Q: What advantages do green bonds offer in comparison with regular bonds?
A: Renewable energy assets tend to incur higher interest rates than regular assets due to the banks’ lack of understanding of these technologies. Therefore, green bonds will likely be used first for project refinancing. When companies refinance their assets through green bonds, they can get lower interest rates, which is a major advantage for issuers. Green bonds are usually oversubscribed because investors are highly interested in going green and diversifying their portfolios, which effectively translates to a bigger pool of investors. This was the case for NAFINSA. The successful results achieved by NAFINSA’s green bonds made us positive about the launching of Mexico’s green bond market as over 40 percent of the bonds were acquired by Mexican investors even though they were issued in the US. The rest were taken by foreign investors, including a large percentage of European companies. Through these bonds, NAFINSA managed to expand its investor base, which is a desirable outcome for any issuer.

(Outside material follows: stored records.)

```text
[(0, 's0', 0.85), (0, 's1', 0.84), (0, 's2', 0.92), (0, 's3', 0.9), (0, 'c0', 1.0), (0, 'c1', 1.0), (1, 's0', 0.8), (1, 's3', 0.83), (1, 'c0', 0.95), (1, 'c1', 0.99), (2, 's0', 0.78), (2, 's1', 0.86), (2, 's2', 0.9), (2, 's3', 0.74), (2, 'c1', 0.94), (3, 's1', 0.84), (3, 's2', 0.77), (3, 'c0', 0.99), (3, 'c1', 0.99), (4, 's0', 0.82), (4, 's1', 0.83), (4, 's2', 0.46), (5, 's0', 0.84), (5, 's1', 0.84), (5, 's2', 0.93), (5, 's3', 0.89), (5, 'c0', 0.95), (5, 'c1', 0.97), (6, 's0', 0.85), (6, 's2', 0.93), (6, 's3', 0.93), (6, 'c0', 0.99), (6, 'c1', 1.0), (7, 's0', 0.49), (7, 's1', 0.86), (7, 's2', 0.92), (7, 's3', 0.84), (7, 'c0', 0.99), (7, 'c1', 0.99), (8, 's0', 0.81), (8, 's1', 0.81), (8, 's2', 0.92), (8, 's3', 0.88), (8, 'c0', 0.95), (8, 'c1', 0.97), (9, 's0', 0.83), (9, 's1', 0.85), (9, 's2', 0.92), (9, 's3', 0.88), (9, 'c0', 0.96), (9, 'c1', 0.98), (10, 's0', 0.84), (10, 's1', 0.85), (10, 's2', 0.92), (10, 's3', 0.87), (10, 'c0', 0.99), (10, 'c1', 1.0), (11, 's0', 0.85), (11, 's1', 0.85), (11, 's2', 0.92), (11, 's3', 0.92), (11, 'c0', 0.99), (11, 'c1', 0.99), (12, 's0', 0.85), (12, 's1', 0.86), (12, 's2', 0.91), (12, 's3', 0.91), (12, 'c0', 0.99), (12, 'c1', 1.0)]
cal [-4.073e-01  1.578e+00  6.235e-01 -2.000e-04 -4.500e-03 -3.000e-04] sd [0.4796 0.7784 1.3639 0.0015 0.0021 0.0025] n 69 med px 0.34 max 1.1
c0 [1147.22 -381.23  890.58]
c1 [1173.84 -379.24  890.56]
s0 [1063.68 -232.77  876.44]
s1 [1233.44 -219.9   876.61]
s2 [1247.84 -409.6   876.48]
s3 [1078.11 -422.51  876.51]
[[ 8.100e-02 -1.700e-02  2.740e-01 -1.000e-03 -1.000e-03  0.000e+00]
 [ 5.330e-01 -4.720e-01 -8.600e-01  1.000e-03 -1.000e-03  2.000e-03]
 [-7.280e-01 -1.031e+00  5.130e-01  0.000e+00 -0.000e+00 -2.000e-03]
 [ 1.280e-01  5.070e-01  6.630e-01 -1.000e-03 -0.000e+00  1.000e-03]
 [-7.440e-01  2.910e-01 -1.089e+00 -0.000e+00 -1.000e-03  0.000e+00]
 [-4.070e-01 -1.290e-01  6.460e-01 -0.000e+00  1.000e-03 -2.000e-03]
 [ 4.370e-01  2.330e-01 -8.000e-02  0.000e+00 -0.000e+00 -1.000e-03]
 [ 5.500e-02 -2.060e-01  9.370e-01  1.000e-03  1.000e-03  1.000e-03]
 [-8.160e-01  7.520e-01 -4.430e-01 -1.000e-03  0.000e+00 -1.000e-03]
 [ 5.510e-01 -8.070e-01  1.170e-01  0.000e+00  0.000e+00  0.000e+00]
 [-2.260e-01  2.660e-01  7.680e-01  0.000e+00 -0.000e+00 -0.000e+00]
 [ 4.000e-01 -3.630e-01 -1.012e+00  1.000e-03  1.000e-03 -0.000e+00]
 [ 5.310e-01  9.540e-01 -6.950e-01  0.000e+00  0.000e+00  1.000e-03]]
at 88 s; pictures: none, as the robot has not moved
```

Q: What types of investors do you expect will participate in the country’s green bonds market?
A: The main drivers will be development banks at first, followed by the government. Later, we expect to see mostly institutional investors, like pension funds (AFOREs), insurance companies and some private investment funds. Insurance companies in particular will represent an important pool of investment as they are willing to diversify their portfolios out of brown assets. Corporate green bonds would be the final stage of the green bond market and will take longer to develop but it is an unstoppable trend.